Washington Post Editorial
Saturday, July 21, 2007

MORE THAN once during the Cold War, the United States aligned itself with dictatorial or corrupt, but anticommunist, foreign governments, compromising democratic principles for perceived advantage against the Soviet Union. These choices were not necessarily wrong, but each one put the U.S. on a slippery slope, at the bottom of which lay a completely amoral foreign policy.
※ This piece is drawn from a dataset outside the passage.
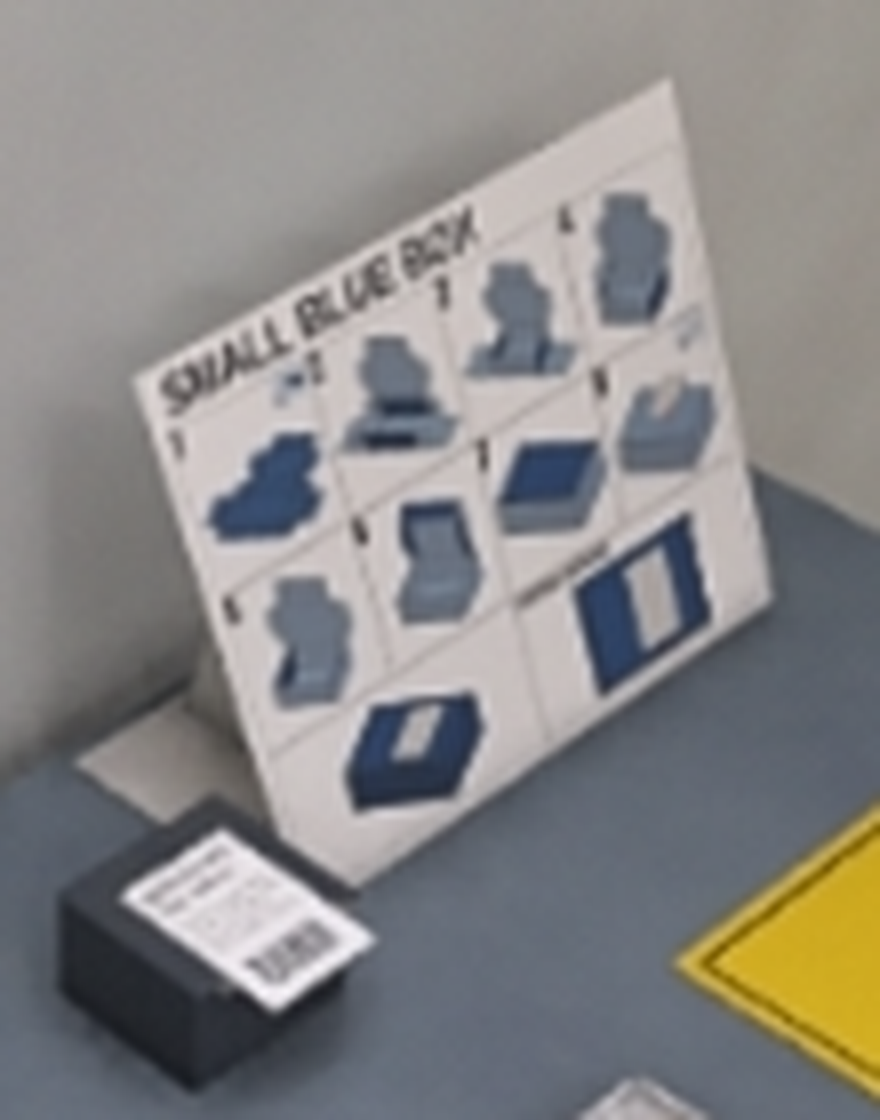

The Bush administration’s global war on terrorism faces similar moral hazards. Even as President Bush correctly declares that ultimate victory against al-Qaeda hinges on the spread of freedom, he sometimes makes common cause with authoritarian regimes that promise to help eliminate terrorists in the here and now. Examples: Egypt, Pakistan and, more recently, Ethiopia, whose authoritarian prime minister, Meles Zenawi, was once a darling of the Clinton administration and has also forged close ties to the Bush administration. With Washington’s blessing, Mr. Meles sent troops to Somalia in December to expel the radical Islamic Courts movement linked to al-Qaeda.
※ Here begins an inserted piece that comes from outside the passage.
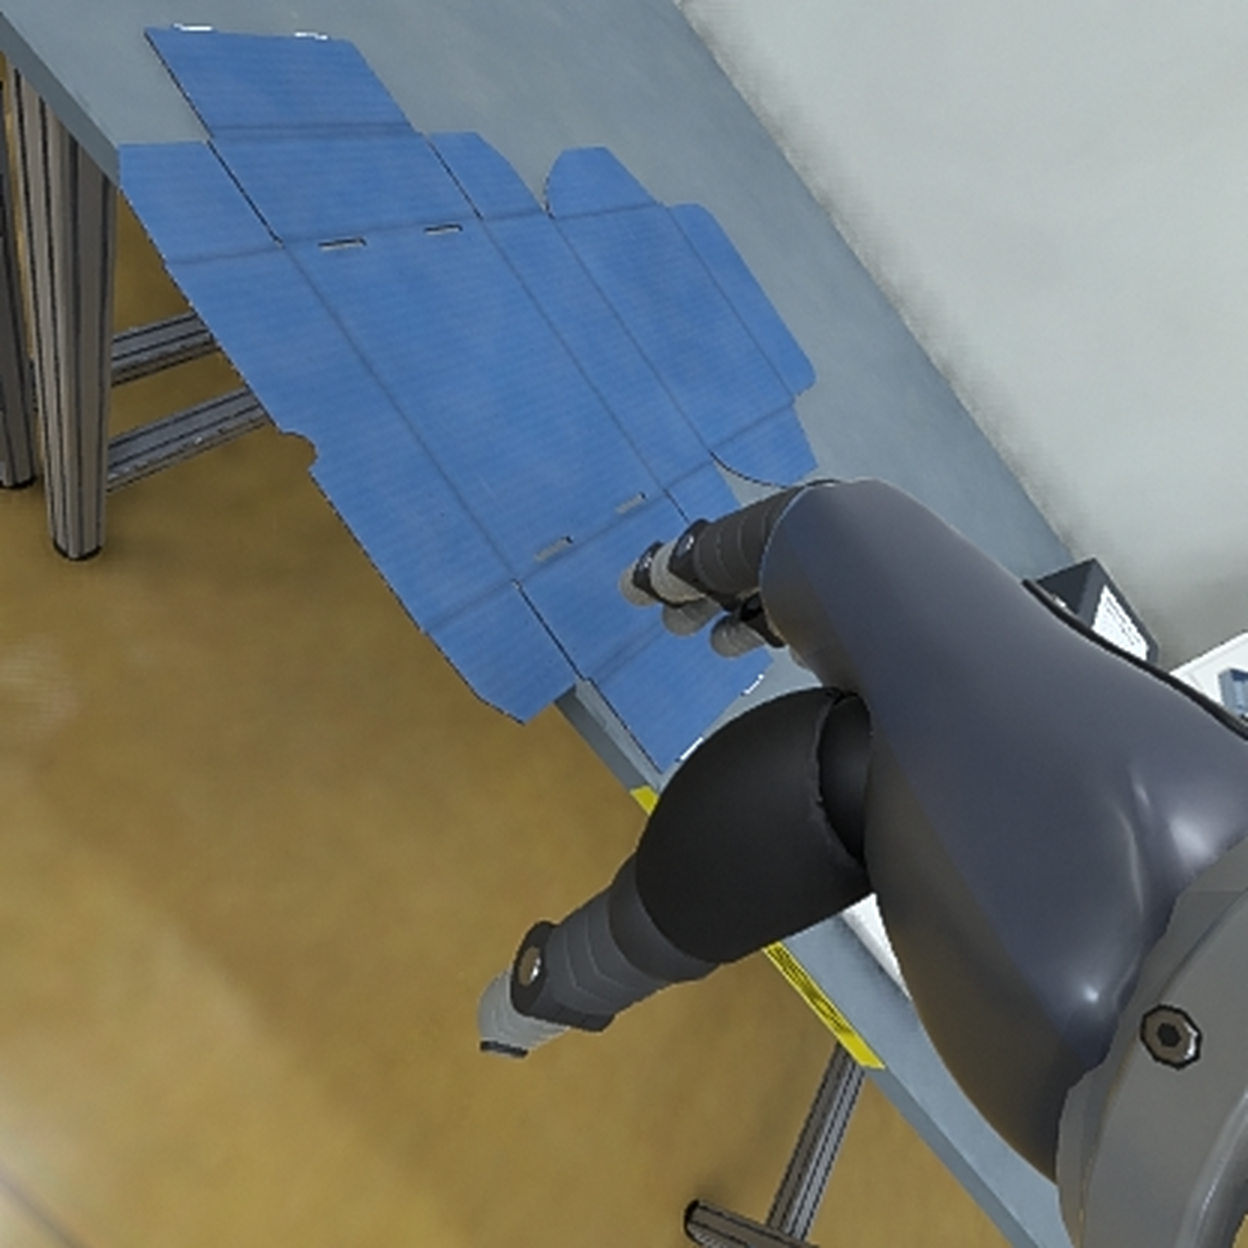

Yesterday 38 opposition politicians and activists walked out of jail in Addis Ababa, where they had been held for almost two years. That is good news, but they never should have been there in the first place. After Mr. Meles’s party tried to deny its opponents the share of Parliament they won in an election in May 2005, protests erupted across the country, only to be crushed by Mr. Meles’s security forces at a cost of 193 civilian lives. (Six police officers also died.) Thousands of people were detained, including the opposition leaders — 35 of whom were sentenced to life in prison on preposterous charges of treason and inciting violence. Their release came after they signed a letter taking “full responsibility for the mistakes committed both individually and collectively” and begging for a pardon, which a regime-controlled board granted. Immediately after his release, opposition leader Hailu Shawel said he had signed the Orwellian statement under duress. But the fact that he and other leaders of civil society were released without restrictions on their political activity is a hopeful sign.
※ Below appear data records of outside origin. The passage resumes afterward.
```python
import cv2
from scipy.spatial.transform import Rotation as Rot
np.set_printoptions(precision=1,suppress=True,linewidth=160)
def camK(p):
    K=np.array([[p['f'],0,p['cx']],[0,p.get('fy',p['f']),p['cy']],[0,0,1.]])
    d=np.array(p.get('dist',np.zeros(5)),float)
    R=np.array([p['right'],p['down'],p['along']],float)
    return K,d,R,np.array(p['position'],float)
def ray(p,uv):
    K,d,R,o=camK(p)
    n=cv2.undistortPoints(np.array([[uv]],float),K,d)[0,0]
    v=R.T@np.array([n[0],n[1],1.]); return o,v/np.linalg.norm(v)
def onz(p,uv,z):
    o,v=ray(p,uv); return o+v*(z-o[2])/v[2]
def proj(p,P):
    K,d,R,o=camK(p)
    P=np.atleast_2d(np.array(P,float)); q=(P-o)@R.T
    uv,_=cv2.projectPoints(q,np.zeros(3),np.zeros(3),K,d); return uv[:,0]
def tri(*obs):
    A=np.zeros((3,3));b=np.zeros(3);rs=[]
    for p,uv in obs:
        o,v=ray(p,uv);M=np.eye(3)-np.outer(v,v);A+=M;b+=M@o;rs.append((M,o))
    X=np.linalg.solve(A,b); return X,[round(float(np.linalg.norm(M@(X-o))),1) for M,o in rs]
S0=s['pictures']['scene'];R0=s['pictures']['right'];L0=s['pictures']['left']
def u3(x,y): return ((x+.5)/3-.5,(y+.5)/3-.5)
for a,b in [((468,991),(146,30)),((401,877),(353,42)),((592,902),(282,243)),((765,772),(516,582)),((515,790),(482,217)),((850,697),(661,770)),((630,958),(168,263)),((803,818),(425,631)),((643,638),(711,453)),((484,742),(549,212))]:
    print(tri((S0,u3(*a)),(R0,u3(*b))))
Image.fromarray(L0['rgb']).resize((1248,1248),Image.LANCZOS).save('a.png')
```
More political prisoners remain. Mr. Meles’s troops also stand accused of human rights abuses in Somalia and in the country’s internal war against rebels in the Ogaden region. The Bush administration has remained mostly quiet about all of this, though the State Department played a back-channel role helping to arrange the prisoners’ release. The most visible U.S. pressure came in the form of a bill, sponsored by Rep. Donald M. Payne (D-N.J.), which would link U.S. aid to Ethiopia’s performance on human rights. It passed the House’s Africa subcommittee, chaired by Mr. Payne, this week. Ethiopia is a strategic ally. But it will probably take more work by its hard-pressed civil society, and more pressure from the United States, before it can be called a democratic one.